Printing Houses in Revolutionary Greece: Kalamata – Corinth (1821 – 1822)

Printing was one of the most potent weapons the revolutionaries had at their disposal in 1821-1827. Six printing houses were established in the liberated regions of Greece, with the intent of supporting the struggle for liberty, and followed the seat of the Administration wherever it was transferred: Kalamata – Corinth, Missolonghi, Psara, Hydra, Athens, and Nafplion. Their operation was always connected with political and military developments.

In fact, three printing houses were established in administrative centers. The philhellenes’ contributions in funds and expertise proved invaluable to setting them up. Of the six printing houses, that of Kalamata was perhaps the most closely associated with the revolutionaries’ management of printed information. Alexandros Ypsilantis had proclamations of the revolution printed at the Greek printing house in Iasi, while his brother Demetrios Ypsilantis brought a printing press from Trieste to Kalamata, which he installed in an abandoned mosque near the gate of the fortress of the city. Its operation was brief. It was overseen by Konstantinos Tombras and Apostolos Nikolaidis from Kydonies, two printers who travelled to the Peloponnese from Psara, where they had sought refuge after the Turkish sack of their hometown.
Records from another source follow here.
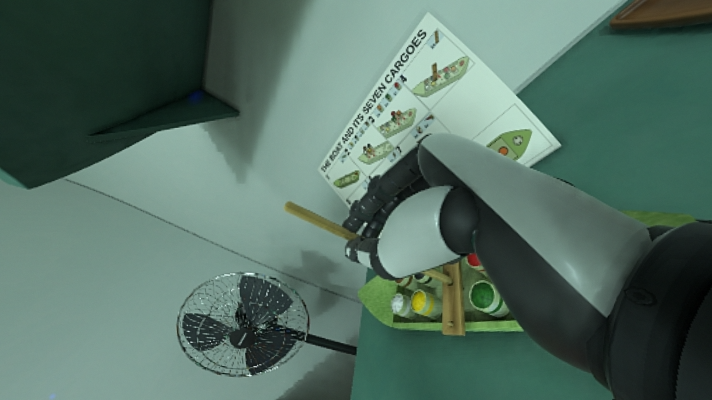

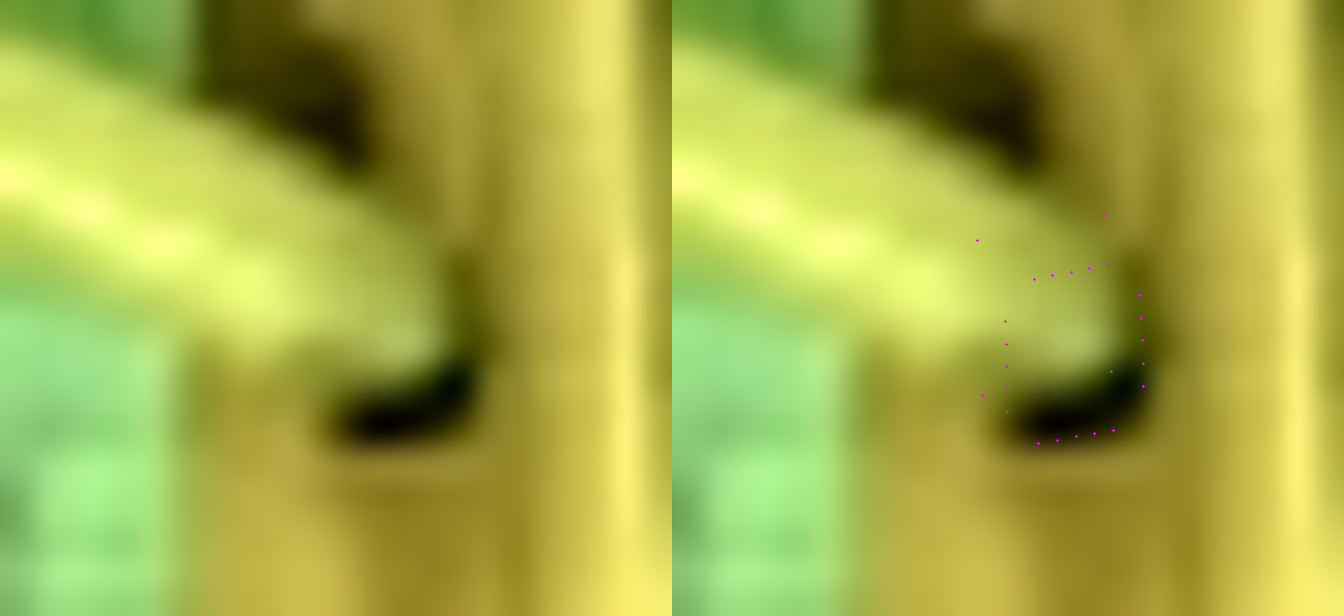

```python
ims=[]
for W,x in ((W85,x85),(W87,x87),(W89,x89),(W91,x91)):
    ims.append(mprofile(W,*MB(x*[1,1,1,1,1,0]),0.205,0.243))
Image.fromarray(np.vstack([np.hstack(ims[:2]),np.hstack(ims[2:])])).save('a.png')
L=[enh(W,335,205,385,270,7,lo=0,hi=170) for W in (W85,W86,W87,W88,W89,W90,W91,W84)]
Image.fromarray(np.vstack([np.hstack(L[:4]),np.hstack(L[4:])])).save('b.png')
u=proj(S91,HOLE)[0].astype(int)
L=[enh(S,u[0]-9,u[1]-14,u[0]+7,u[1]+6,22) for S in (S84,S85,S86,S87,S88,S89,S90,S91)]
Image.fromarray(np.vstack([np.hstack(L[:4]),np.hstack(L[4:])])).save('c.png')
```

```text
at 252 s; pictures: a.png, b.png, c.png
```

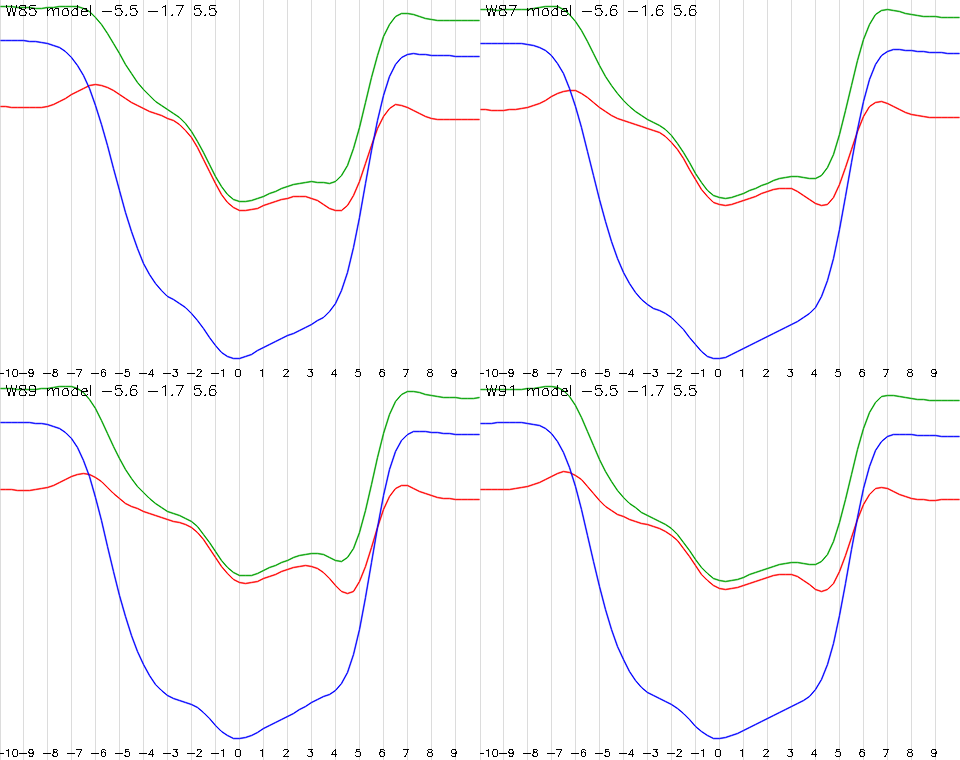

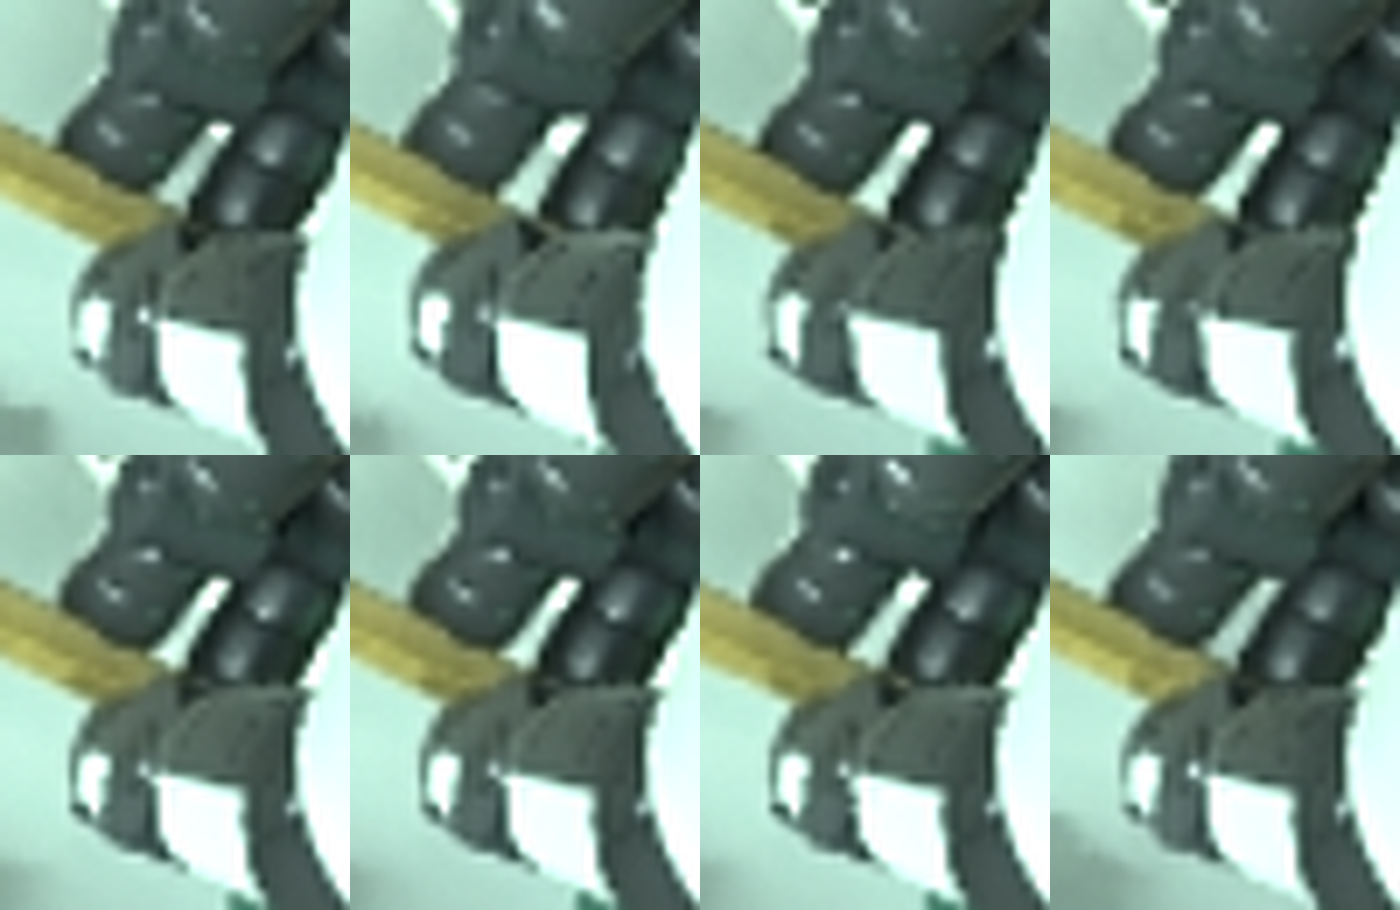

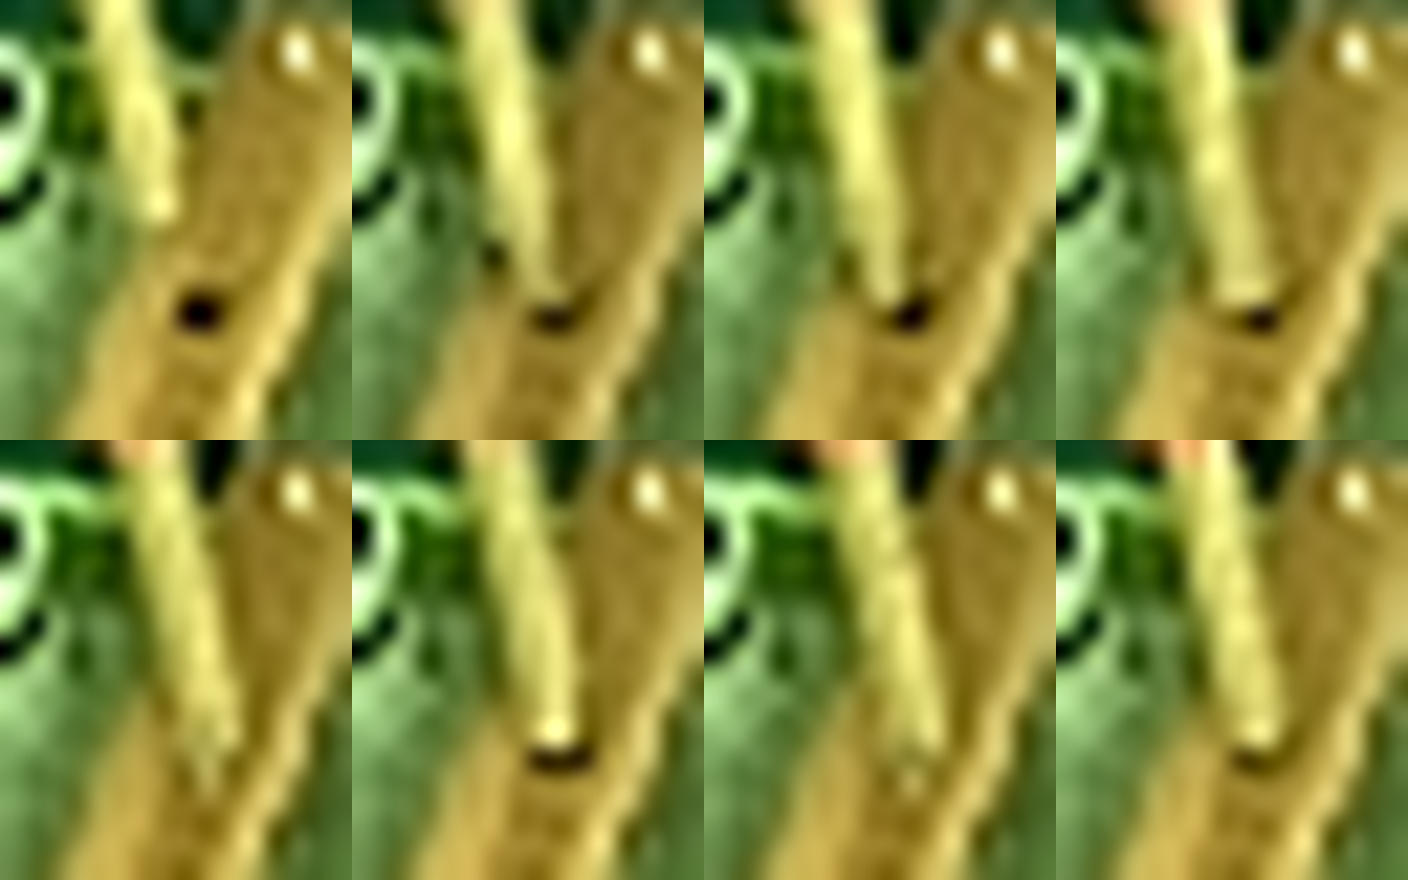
In late 1821, the First National Assembly ratified the first Greek Constitution at Epidaurus and elected a government led by Alexandros Mavrokordatos, based in Corinth. Accordingly, the printing press was transferred there and continued to operate under Tombras and his assistants, eventually being supplemented with a second press from Livorno. The expedition of Dramalis and the Turkish conquest of Corinth put an end to the printing house in 1822.
The first Greek newspaper, the Greek Salpinx (Σάλπιγξ Ελληνική) was printed in Kalamata. Its director, Theokletos Pharmakidis, resigned his post in protest over ongoing censorship after only three issues (1, 5, 20, August 1821). The Corinth printing house issued the first printed edition of the first Constitution of Greece (the Provisional Regime, Προσωρινόν Πολίτευμα) in 1822, in addition to thirty widely circulated broadsides.